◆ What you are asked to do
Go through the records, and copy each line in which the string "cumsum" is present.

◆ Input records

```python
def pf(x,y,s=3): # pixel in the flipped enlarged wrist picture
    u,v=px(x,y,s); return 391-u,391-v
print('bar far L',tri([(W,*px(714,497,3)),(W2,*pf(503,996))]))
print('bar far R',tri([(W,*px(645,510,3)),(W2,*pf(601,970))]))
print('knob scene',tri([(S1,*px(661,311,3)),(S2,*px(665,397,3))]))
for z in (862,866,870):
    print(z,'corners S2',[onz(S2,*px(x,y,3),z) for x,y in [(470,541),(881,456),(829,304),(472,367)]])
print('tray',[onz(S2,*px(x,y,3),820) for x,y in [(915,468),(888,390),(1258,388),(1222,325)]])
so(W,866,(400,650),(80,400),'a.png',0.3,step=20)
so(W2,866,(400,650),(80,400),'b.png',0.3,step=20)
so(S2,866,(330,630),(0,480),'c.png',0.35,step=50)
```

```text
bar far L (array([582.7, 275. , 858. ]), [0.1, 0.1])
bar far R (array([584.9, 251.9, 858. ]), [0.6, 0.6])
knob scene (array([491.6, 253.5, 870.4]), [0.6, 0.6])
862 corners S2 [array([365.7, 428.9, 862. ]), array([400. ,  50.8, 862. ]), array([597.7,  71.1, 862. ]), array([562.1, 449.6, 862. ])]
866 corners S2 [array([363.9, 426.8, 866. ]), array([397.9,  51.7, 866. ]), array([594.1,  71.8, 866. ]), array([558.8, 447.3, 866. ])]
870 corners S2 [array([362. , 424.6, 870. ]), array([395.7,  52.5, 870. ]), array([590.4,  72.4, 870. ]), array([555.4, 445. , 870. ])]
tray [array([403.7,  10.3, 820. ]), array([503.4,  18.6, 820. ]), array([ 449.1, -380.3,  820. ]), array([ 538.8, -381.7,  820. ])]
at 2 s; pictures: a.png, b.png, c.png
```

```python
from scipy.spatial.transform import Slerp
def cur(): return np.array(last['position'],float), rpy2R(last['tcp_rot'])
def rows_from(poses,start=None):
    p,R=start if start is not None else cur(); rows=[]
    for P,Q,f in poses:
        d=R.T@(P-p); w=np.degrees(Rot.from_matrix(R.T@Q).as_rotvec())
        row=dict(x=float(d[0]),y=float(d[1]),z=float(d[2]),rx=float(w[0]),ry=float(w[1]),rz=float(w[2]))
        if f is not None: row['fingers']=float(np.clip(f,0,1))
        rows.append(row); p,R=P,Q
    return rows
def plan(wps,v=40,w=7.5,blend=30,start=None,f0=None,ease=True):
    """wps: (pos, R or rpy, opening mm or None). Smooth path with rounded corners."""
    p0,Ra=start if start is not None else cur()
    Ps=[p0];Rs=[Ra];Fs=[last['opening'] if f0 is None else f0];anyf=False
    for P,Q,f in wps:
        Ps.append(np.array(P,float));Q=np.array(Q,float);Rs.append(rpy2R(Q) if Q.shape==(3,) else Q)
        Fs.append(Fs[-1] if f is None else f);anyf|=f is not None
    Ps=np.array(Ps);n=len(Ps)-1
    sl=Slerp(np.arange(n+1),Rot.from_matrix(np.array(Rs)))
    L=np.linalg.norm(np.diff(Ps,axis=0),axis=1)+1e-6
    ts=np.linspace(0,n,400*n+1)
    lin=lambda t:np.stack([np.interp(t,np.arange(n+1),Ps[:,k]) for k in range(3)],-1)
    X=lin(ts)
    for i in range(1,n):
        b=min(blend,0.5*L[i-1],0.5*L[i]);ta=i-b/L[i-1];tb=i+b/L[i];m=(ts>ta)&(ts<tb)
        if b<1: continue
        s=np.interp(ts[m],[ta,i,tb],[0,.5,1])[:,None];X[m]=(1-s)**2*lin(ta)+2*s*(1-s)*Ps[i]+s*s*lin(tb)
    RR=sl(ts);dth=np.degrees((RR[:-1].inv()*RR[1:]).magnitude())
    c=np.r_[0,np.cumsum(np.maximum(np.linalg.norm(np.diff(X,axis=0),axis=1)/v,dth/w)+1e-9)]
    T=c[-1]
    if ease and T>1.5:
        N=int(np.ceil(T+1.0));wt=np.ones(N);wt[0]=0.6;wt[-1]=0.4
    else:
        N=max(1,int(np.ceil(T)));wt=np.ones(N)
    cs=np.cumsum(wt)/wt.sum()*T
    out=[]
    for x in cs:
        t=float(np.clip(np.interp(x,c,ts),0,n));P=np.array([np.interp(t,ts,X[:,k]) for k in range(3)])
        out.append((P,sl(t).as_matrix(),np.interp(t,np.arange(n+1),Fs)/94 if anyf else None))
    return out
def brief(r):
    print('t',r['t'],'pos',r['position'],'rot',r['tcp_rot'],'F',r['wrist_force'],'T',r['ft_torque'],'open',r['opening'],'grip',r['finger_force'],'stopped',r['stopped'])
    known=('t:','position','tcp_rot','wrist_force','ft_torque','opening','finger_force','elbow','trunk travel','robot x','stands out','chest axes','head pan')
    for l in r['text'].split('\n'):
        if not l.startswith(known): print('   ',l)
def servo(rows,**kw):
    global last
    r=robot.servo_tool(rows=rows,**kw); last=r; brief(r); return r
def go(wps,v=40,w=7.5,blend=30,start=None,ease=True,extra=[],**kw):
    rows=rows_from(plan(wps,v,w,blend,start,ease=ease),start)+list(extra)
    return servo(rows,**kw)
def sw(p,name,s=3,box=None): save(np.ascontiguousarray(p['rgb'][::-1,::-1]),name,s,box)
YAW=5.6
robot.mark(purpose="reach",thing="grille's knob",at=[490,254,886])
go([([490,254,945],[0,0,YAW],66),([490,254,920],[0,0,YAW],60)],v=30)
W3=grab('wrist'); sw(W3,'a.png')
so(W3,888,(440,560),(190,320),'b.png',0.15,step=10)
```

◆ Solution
    c=np.r_[0,np.cumsum(np.maximum(np.linalg.norm(np.diff(X,axis=0),axis=1)/v,dth/w)+1e-9)]
    cs=np.cumsum(wt)/wt.sum()*T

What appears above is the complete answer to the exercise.